老人总爱把苦日子、好日子作一番对比,“想起日本人侵略那阵,日子真是苦啊!铁器、鼓乐等三十六行都是差。”

1937年到1945年间,日军侵略带给手工业者巨大的伤害,锣鼓店的生意落入冰点。“听说日本鬼子的飞机到了福州,所有的店门齐刷刷全关了,学校也办不下去了。伙计都辞退回乡下。有钱人往上路,即南平一带走。”

“仓廪实而知礼节”,“许顺兴锣鼓店”名气虽大,但那段时间,浮生萧条、战乱频繁,百姓流离失所,和街上一溜手工业作坊一样,“许顺兴”也惨淡经营。

直到1949年解放,才迎来了锣鼓店的一个春天。“那时流行大鼓、腰鼓,因为戏班火了起来,毛主席时期,游行也很盛行,舞龙舞狮,没有锣鼓声助阵,怎么热闹得起来?”

连五六年级的小学生、初中生都被学校派到店里来订鼓,“钱往桌上一扔,提了鼓就走,就怕被人先订走了!”许铨水一家人也热情高涨,起早贪黑,你负责削牛皮做鼓面,我负责砍树做鼓身,干得热火朝天。

今昔对比

现在连牛皮都不好买了

许炎官的锣鼓店传到后来其实有两家,名字全部沿用老店名。一家是长子许铨水老人,还有一家是他弟弟许雄章开的。许铨水的店,经五度搬迁,从洋头口到工业路洋中亭到茶亭到文化宫再到洋头口,现在则在凤凰新村。
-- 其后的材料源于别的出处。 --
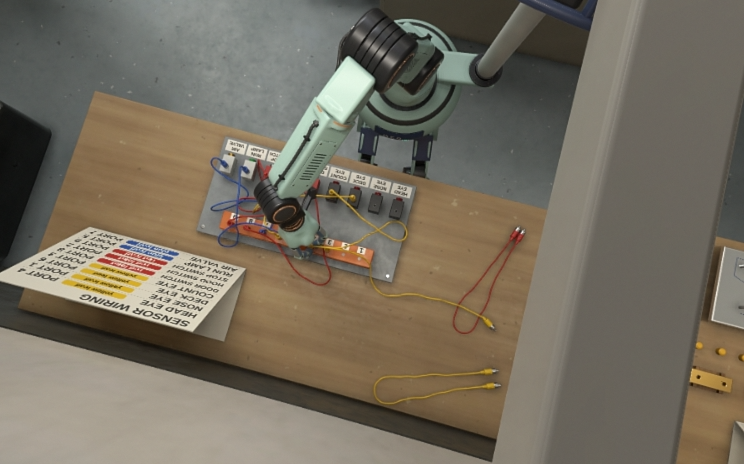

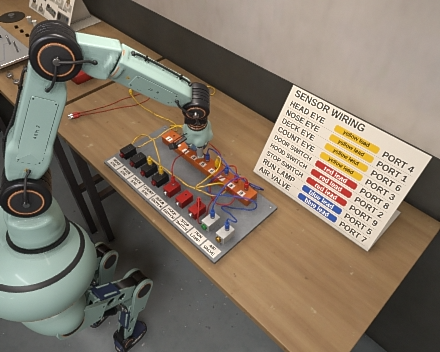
老人接过的最大订单来自福州市商业局。“11年前,福州市商业局跟我订了4面鼓,一面鼓要8人来打,直径1.2米。”一面大鼓要花掉一家人十几天的时间,四面则需要两个月,一面大鼓七八百元,而一张牛皮就要花去300元,加上木材、铁钉等原材料,成本实在不低。老人说,手工业吃的是辛苦饭,就说做鼓吧,用福州人的做法,架子要搭得大,用绳子扎鼓,然后要全家一起上,一遍遍拉紧,再用大木槌敲实,很辛苦。

虽然辛苦,可老人却有着属于自己的一份骄傲。“我算是福州制鼓中最老的了。以前,我在吉祥山做鼓,来了一拨又一拨记者,有美国、英国的,还有日本的,闪光灯闪个不停,拍了几百张照片,有的还是我光膀子在箍篾条。呵呵。”

“现在连牛皮都不好买了,要到偏僻的农村才能买到,而且订做鼓的人明显少了。”近年来,老人仍然制作朝鲜鼓以及龙舟鼓,一到龙舟竞渡的时节,就不断有人登门要求老人蒙鼓面。老人的床头、书案、阳台,都摆满了各式各样的大鼓小鼓。